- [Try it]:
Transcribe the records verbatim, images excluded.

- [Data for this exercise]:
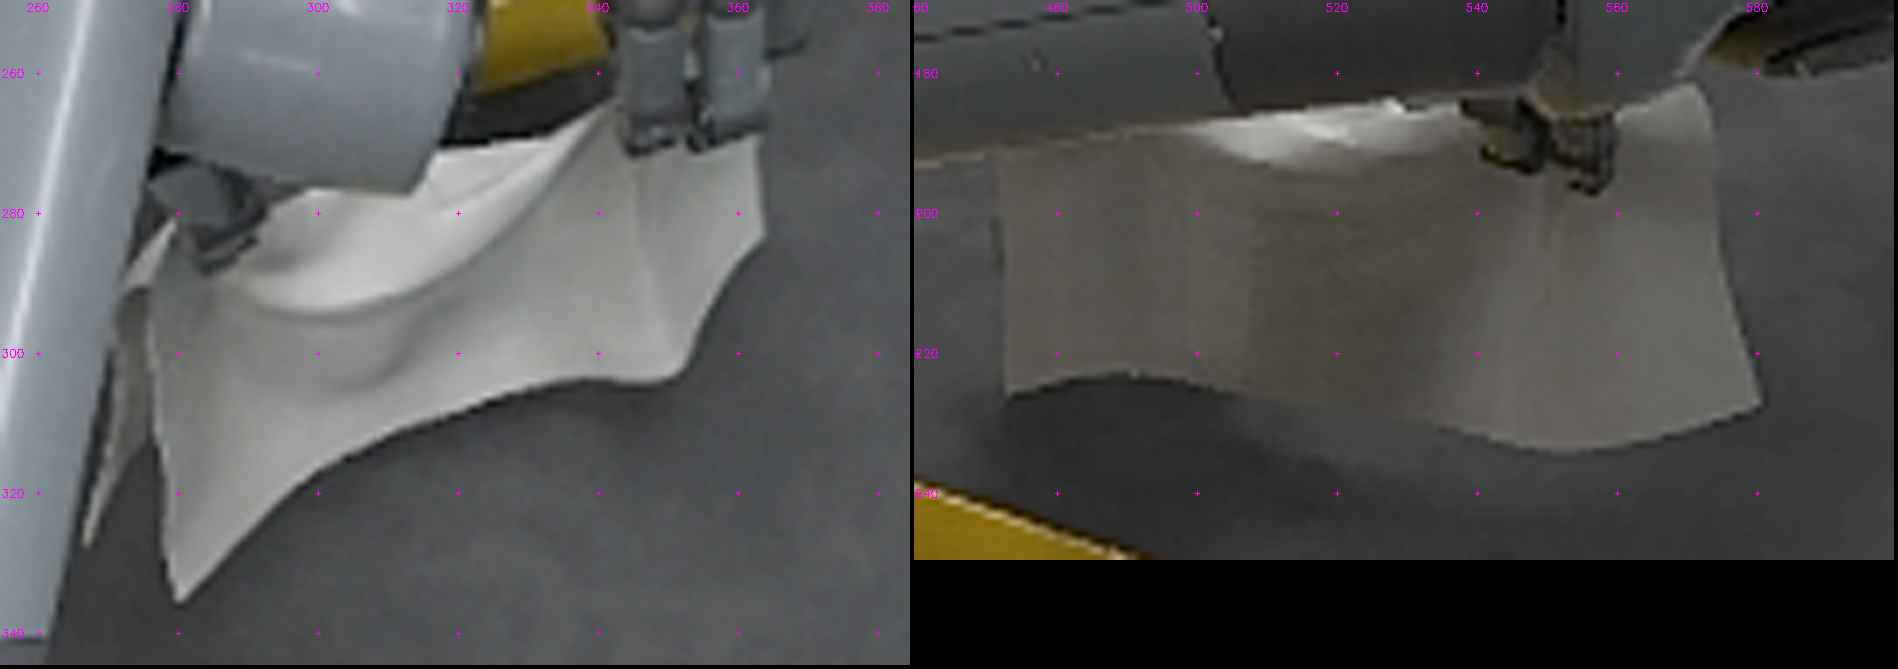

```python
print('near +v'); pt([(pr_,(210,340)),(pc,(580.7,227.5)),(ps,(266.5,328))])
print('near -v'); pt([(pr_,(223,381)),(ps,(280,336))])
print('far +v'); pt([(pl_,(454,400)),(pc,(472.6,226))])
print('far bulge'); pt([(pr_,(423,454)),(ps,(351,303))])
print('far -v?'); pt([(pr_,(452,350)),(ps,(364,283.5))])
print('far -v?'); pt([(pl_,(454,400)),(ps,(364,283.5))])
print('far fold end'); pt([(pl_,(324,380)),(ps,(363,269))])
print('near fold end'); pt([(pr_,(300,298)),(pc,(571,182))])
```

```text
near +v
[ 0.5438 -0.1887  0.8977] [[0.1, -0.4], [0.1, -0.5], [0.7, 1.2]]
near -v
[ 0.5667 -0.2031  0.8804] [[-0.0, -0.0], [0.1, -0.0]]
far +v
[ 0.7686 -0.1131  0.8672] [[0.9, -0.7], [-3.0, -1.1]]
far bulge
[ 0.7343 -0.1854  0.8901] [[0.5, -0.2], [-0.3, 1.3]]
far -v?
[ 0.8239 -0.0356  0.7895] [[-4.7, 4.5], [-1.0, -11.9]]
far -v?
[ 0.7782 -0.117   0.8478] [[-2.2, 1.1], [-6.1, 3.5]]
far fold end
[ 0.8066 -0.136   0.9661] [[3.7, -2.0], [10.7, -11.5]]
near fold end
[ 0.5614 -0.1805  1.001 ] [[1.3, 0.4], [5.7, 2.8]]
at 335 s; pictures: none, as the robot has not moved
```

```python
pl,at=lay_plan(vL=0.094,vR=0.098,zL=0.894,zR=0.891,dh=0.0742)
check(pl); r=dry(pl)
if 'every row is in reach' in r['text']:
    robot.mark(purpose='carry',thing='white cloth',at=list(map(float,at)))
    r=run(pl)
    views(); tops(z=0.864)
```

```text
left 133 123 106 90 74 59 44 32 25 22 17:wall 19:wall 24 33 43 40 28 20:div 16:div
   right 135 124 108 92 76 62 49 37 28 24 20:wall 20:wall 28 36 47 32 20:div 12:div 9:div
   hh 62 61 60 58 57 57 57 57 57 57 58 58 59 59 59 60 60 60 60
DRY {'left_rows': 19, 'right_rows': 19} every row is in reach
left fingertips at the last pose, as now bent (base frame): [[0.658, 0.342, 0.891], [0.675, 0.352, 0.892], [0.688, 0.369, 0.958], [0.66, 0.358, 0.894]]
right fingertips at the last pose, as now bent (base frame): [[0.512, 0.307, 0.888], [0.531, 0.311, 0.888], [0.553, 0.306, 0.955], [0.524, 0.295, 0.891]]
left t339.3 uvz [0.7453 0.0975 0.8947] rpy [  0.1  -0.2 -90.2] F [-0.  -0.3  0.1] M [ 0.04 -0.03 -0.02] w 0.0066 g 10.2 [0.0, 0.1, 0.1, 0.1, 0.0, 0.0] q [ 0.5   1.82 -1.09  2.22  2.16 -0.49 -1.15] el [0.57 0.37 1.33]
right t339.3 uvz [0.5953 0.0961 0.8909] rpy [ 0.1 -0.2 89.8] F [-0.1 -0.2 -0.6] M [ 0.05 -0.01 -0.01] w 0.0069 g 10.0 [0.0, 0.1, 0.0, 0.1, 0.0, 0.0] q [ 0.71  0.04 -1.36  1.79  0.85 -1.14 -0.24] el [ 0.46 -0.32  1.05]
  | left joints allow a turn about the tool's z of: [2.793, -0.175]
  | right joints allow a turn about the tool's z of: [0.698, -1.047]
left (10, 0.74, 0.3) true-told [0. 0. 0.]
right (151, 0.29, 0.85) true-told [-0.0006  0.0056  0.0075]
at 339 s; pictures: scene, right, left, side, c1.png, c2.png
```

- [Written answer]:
```python
print('near +v'); pt([(pr_,(210,340)),(pc,(580.7,227.5)),(ps,(266.5,328))])
print('near -v'); pt([(pr_,(223,381)),(ps,(280,336))])
print('far +v'); pt([(pl_,(454,400)),(pc,(472.6,226))])
print('far bulge'); pt([(pr_,(423,454)),(ps,(351,303))])
print('far -v?'); pt([(pr_,(452,350)),(ps,(364,283.5))])
print('far -v?'); pt([(pl_,(454,400)),(ps,(364,283.5))])
print('far fold end'); pt([(pl_,(324,380)),(ps,(363,269))])
print('near fold end'); pt([(pr_,(300,298)),(pc,(571,182))])
```

```text
near +v
[ 0.5438 -0.1887  0.8977] [[0.1, -0.4], [0.1, -0.5], [0.7, 1.2]]
near -v
[ 0.5667 -0.2031  0.8804] [[-0.0, -0.0], [0.1, -0.0]]
far +v
[ 0.7686 -0.1131  0.8672] [[0.9, -0.7], [-3.0, -1.1]]
far bulge
[ 0.7343 -0.1854  0.8901] [[0.5, -0.2], [-0.3, 1.3]]
far -v?
[ 0.8239 -0.0356  0.7895] [[-4.7, 4.5], [-1.0, -11.9]]
far -v?
[ 0.7782 -0.117   0.8478] [[-2.2, 1.1], [-6.1, 3.5]]
far fold end
[ 0.8066 -0.136   0.9661] [[3.7, -2.0], [10.7, -11.5]]
near fold end
[ 0.5614 -0.1805  1.001 ] [[1.3, 0.4], [5.7, 2.8]]
at 335 s; pictures: none, as the robot has not moved
```

```python
pl,at=lay_plan(vL=0.094,vR=0.098,zL=0.894,zR=0.891,dh=0.0742)
check(pl); r=dry(pl)
if 'every row is in reach' in r['text']:
    robot.mark(purpose='carry',thing='white cloth',at=list(map(float,at)))
    r=run(pl)
    views(); tops(z=0.864)
```

```text
left 133 123 106 90 74 59 44 32 25 22 17:wall 19:wall 24 33 43 40 28 20:div 16:div
   right 135 124 108 92 76 62 49 37 28 24 20:wall 20:wall 28 36 47 32 20:div 12:div 9:div
   hh 62 61 60 58 57 57 57 57 57 57 58 58 59 59 59 60 60 60 60
DRY {'left_rows': 19, 'right_rows': 19} every row is in reach
left fingertips at the last pose, as now bent (base frame): [[0.658, 0.342, 0.891], [0.675, 0.352, 0.892], [0.688, 0.369, 0.958], [0.66, 0.358, 0.894]]
right fingertips at the last pose, as now bent (base frame): [[0.512, 0.307, 0.888], [0.531, 0.311, 0.888], [0.553, 0.306, 0.955], [0.524, 0.295, 0.891]]
left t339.3 uvz [0.7453 0.0975 0.8947] rpy [  0.1  -0.2 -90.2] F [-0.  -0.3  0.1] M [ 0.04 -0.03 -0.02] w 0.0066 g 10.2 [0.0, 0.1, 0.1, 0.1, 0.0, 0.0] q [ 0.5   1.82 -1.09  2.22  2.16 -0.49 -1.15] el [0.57 0.37 1.33]
right t339.3 uvz [0.5953 0.0961 0.8909] rpy [ 0.1 -0.2 89.8] F [-0.1 -0.2 -0.6] M [ 0.05 -0.01 -0.01] w 0.0069 g 10.0 [0.0, 0.1, 0.0, 0.1, 0.0, 0.0] q [ 0.71  0.04 -1.36  1.79  0.85 -1.14 -0.24] el [ 0.46 -0.32  1.05]
  | left joints allow a turn about the tool's z of: [2.793, -0.175]
  | right joints allow a turn about the tool's z of: [0.698, -1.047]
left (10, 0.74, 0.3) true-told [0. 0. 0.]
right (151, 0.29, 0.85) true-told [-0.0006  0.0056  0.0075]
at 339 s; pictures: scene, right, left, side, c1.png, c2.png
```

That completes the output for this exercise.